New Research Questions “Cycle Of Child Abuse”
Sociologists call it the “Cycle of Violence”—an almost congenital pattern of abuse and neglect that dooms many abused children to one day hurt their own families and others. But now, a new study in the journal Science is calling into question some of our axiomatic beliefs about the futures of child victims.
“The reality is so much more complicated than we originally thought,” says Cathy Spatz Widom, a psychology professor at John Jay College of Criminal Justice in New York City, and coauthor on the paper. “There’s in fact more than one cycle of violence. It’s not one nice, simple story.”
Prior studies of the Cycle of Violence had been short-term with precious few participants, and researchers seldom found official records to corroborate their surveys and in-person interviews. Generations of sloppy methodology meant that, until now, we had no clue how many abusive parents were once abused as children (estimates currently range from 7 percent to 70 percent).
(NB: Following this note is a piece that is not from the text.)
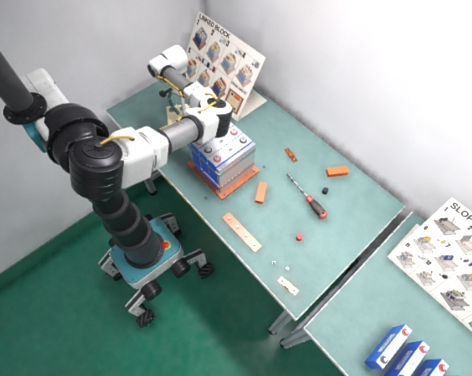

However, Widom interviewed several hundred victims of abuse in 1989, and kept tabs on about half of those children as they matured and eventually started families, over the course of three decades. Most of Widom’s subjects are now pushing 50, and most of their children are already in their early 20s. To figure out whether these victims had matured into abusive parents, Widom and her team examined court records and documents from U.S. Child Protective Services, and conducted nearly 1,500 interviews with children and parents.
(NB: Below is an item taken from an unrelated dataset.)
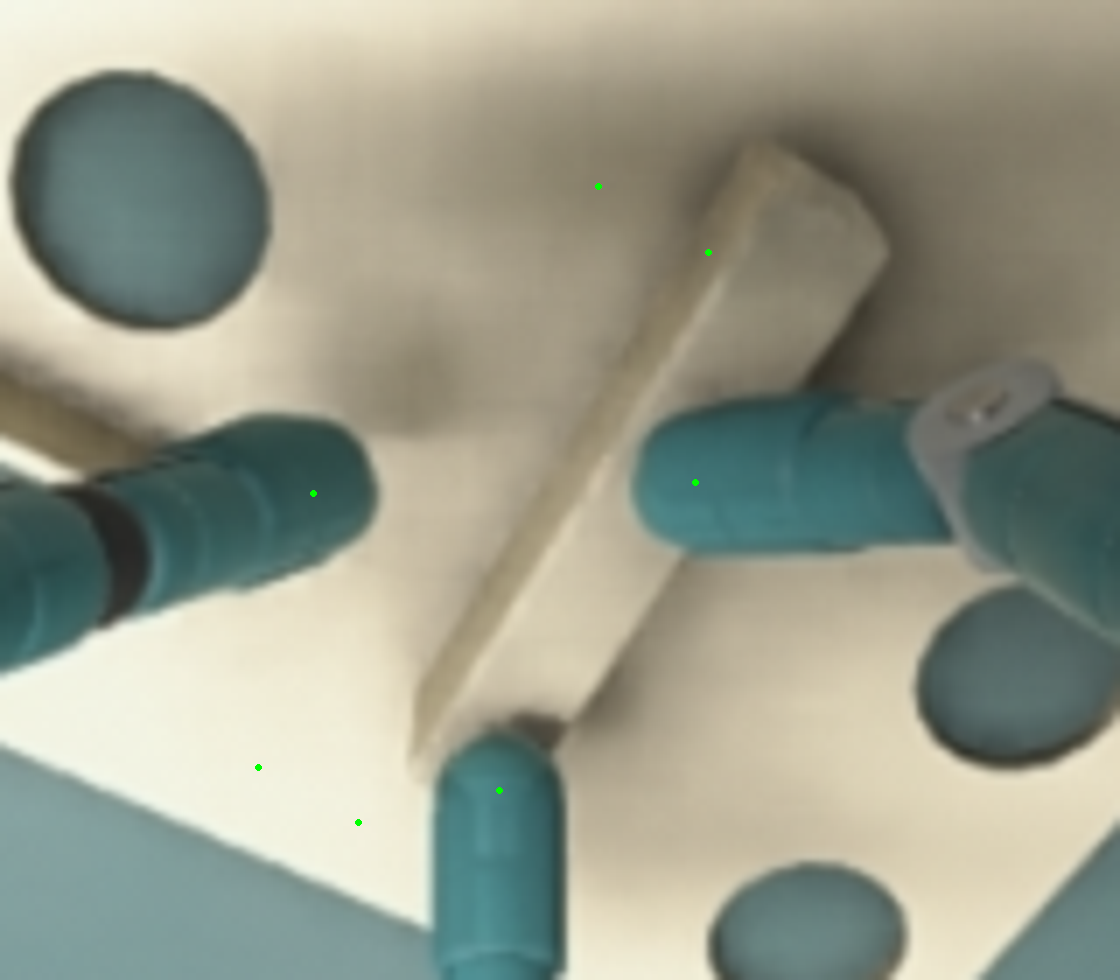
Widom’s results point toward an unexpected trend: Victims of abuse are more likely to perpetrate neglect or sexual abuse, but not necessarily more likely than the general population to physically abuse their own children. “That was the big surprise,” Widom says. “We don’t see an increase in risk for physical abuse.”
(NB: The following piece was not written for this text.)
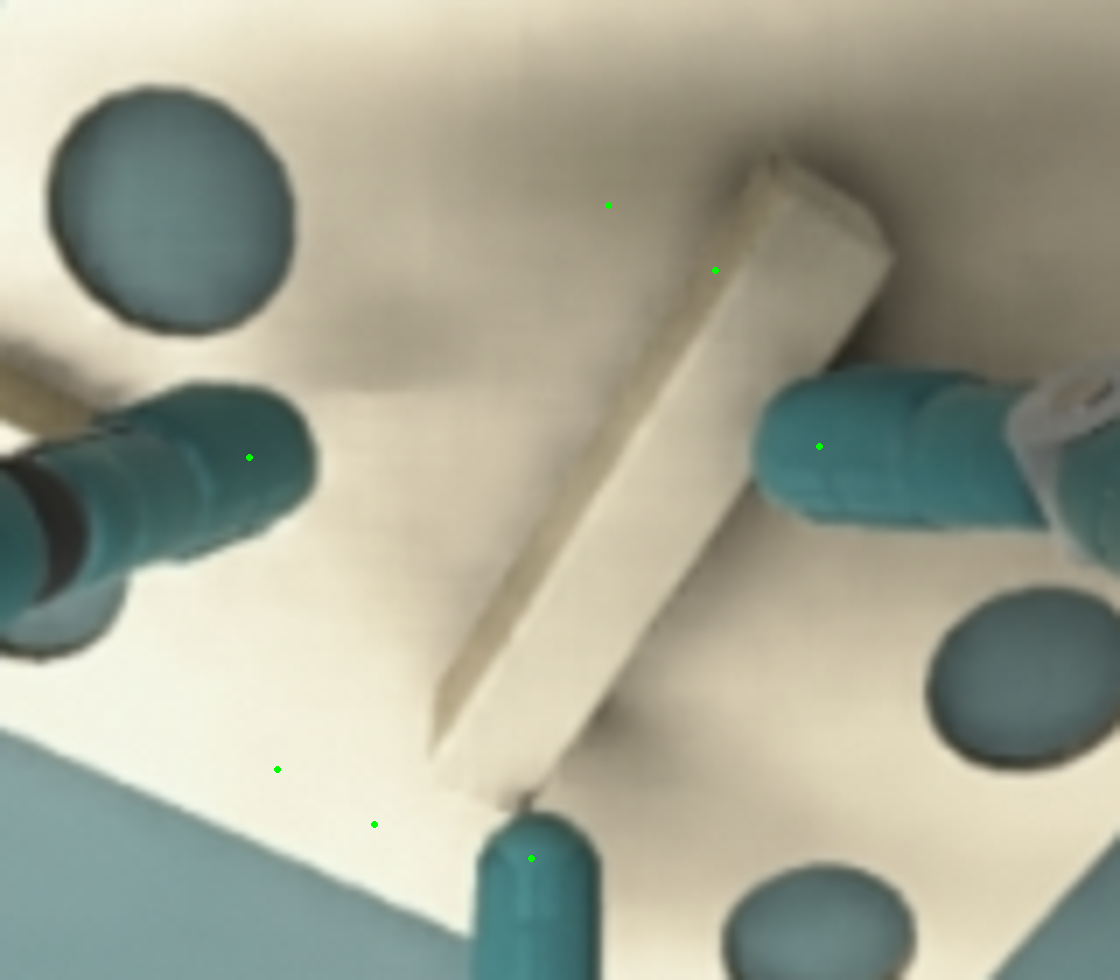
The findings suggest that the Cycle of Abuse is not inevitable, and may provide some comfort to victims of abuse who are wary of starting their own families.
There are, however, potential limitations to this study. Kenneth Dodge, a psychologist at Duke University, told Science Magazine that statistics on physical abuse are especially difficult to track. Dodge suggests the physical abuse figures may be lower because—absent marks or scars—negligence is easier to prove in court, and Child Protective Services often files claims of neglect to get children out of harm’s way with less paperwork.